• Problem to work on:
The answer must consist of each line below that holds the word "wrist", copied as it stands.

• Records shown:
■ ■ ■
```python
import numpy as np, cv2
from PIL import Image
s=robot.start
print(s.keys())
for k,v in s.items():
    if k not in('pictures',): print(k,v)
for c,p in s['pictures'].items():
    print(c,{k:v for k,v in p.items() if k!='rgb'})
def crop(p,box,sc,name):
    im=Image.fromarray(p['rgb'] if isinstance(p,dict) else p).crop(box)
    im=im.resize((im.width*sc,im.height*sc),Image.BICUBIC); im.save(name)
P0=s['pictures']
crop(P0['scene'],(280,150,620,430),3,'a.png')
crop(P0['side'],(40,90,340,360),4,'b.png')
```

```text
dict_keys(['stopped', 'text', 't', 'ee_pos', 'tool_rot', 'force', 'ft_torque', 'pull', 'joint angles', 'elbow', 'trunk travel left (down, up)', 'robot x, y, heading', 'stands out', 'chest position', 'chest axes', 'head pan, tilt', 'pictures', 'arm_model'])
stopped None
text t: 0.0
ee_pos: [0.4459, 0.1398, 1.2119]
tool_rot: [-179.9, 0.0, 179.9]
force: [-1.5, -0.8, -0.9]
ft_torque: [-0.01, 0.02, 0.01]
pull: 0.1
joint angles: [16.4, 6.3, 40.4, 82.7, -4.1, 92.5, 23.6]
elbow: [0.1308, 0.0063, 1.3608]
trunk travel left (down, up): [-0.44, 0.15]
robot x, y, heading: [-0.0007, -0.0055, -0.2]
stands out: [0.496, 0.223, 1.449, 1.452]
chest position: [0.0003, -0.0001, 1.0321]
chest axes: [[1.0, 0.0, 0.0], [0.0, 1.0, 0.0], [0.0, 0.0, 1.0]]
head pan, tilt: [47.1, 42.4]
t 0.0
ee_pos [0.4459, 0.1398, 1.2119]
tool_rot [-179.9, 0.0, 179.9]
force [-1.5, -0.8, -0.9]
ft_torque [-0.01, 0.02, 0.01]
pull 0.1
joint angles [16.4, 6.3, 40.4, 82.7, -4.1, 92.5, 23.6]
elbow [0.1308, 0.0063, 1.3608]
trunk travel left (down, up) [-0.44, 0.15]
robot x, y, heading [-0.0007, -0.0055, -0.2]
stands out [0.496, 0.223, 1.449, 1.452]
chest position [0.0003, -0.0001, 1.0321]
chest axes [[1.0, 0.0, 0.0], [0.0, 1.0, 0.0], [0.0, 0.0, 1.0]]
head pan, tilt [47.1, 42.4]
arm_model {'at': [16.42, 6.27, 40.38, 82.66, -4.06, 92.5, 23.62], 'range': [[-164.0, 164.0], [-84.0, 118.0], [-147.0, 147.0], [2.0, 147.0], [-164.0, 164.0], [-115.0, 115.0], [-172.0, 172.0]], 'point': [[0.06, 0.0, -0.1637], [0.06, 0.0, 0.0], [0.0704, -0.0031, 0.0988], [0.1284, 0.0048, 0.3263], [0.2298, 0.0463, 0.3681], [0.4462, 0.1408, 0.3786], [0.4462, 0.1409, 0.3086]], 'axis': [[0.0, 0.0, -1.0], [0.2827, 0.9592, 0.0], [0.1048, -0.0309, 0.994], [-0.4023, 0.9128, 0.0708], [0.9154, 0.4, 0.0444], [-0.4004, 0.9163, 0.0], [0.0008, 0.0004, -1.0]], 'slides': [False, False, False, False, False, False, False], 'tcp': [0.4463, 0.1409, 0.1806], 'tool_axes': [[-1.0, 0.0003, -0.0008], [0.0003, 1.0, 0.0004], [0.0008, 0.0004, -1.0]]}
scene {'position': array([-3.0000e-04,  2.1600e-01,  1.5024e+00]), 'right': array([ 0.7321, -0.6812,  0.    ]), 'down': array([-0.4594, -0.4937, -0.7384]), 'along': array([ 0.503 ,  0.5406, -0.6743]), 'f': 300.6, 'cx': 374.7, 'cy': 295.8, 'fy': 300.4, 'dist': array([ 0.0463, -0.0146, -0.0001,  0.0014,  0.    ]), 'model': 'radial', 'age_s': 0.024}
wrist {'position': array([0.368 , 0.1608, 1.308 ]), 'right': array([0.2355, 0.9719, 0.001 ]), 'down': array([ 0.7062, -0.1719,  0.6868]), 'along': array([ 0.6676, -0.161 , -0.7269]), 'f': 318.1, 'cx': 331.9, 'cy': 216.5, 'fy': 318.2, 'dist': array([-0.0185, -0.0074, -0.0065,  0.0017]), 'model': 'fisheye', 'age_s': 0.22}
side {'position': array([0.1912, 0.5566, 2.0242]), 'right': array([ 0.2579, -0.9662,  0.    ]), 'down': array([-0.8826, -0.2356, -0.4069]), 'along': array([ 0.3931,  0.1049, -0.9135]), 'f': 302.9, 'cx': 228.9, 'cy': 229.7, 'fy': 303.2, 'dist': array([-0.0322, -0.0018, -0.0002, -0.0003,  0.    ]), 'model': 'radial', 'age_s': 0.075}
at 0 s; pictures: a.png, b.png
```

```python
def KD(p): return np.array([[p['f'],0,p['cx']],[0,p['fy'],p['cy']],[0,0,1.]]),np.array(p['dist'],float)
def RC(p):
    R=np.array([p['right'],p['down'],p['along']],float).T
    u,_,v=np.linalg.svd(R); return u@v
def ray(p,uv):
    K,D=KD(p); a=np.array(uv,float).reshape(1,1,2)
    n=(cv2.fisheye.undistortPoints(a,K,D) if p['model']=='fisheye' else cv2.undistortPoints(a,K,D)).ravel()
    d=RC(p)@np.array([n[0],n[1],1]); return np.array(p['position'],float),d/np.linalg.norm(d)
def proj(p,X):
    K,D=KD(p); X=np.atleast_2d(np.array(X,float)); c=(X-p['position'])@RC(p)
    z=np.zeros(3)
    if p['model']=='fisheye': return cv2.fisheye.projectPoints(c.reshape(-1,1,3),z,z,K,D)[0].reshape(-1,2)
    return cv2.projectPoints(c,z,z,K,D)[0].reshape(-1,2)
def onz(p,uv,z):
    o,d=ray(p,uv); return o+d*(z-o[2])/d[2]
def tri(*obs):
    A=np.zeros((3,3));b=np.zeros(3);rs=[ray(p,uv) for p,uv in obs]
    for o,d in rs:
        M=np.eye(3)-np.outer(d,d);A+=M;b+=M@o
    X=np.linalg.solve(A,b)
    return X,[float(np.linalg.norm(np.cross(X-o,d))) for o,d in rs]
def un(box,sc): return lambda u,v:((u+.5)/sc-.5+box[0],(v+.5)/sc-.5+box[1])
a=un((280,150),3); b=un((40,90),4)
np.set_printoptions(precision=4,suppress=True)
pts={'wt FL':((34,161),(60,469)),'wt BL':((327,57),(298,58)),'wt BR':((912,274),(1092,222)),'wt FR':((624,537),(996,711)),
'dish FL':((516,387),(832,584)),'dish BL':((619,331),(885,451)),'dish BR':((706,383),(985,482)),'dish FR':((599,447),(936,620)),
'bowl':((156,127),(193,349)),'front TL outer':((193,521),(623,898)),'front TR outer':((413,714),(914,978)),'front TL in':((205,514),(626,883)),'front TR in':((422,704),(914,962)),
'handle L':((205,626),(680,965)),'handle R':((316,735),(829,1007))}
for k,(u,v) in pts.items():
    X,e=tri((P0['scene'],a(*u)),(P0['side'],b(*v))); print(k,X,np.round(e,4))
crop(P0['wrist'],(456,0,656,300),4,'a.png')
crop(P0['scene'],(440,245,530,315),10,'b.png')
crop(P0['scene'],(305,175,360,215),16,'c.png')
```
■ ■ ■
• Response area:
wrist {'position': array([0.368 , 0.1608, 1.308 ]), 'right': array([0.2355, 0.9719, 0.001 ]), 'down': array([ 0.7062, -0.1719,  0.6868]), 'along': array([ 0.6676, -0.161 , -0.7269]), 'f': 318.1, 'cx': 331.9, 'cy': 216.5, 'fy': 318.2, 'dist': array([-0.0185, -0.0074, -0.0065,  0.0017]), 'model': 'fisheye', 'age_s': 0.22}
crop(P0['wrist'],(456,0,656,300),4,'a.png')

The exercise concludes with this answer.